Mittwoch, 22. April 2015

Köln – Die Boehringer Ingelheim GmbH, das nach Bayer zweitgrößte deutsche Pharmaunternehmen, hat 2014 zum zweiten Mal in Folge einen Umsatzrückgang hinnehmen müssen, sieht sich aber durch eine Anzahl von Neuentwicklungen in einer guten Position, um künftig wieder zu wachsen. „Die Umsatzentwicklung stellt uns nicht zufrieden“, sagte Andreas Barner, Vorsitzender der Unternehmensleitung, nach Agenturberichten auf der Bilanzpressekonferenz in Ingelheim.
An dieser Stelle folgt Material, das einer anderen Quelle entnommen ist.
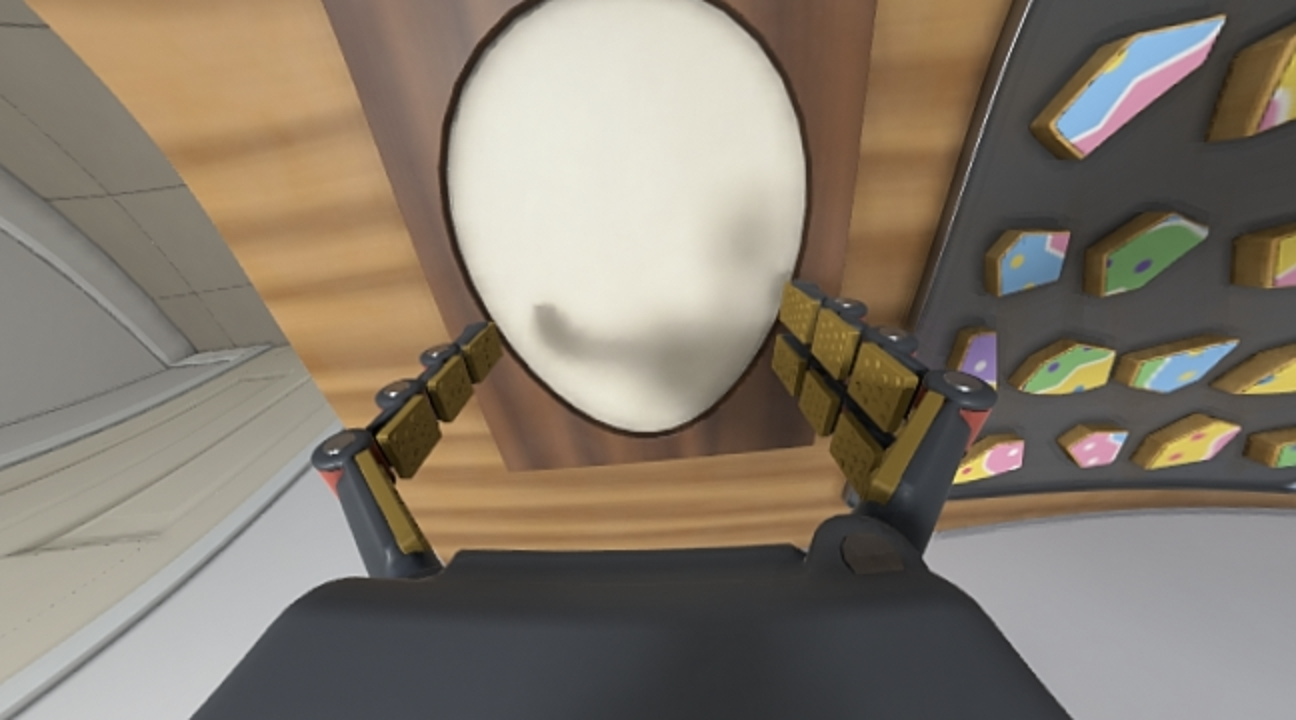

Der Konzern hatte 2014 mit 13,3 Milliarden Euro fünf Prozent weniger umgesetzt als im Vorjahr. Das lag an ausgelaufenen Patenten und an niedrigeren Preisen aufgrund staatlicher Regulierung im größten Einzelmarkt USA. 93 Prozent des Umsatzes werden im Ausland erzielt. Auch auf dem Heimatmarkt ging der Umsatz zurück. Der Gemeinsame Bundes­aus­schuss hatte den Präparaten zur Behandlung von Typ-2-Diabetes Trajenta (Wirkstoff: Linagliptin) und Jardiance (Empagliflozin) keinen Zusatznutzen bescheinigt, was Barner scharf kritisierte: „Allein in Deutschland will man den Zusatznutzen dieser Medikamente nicht anerkennen und koppelt Patienten vom Fortschritt ab“. Boehringer hatte die Arzneimittel deshalb in Deutschland erst gar nicht auf den Markt gebracht.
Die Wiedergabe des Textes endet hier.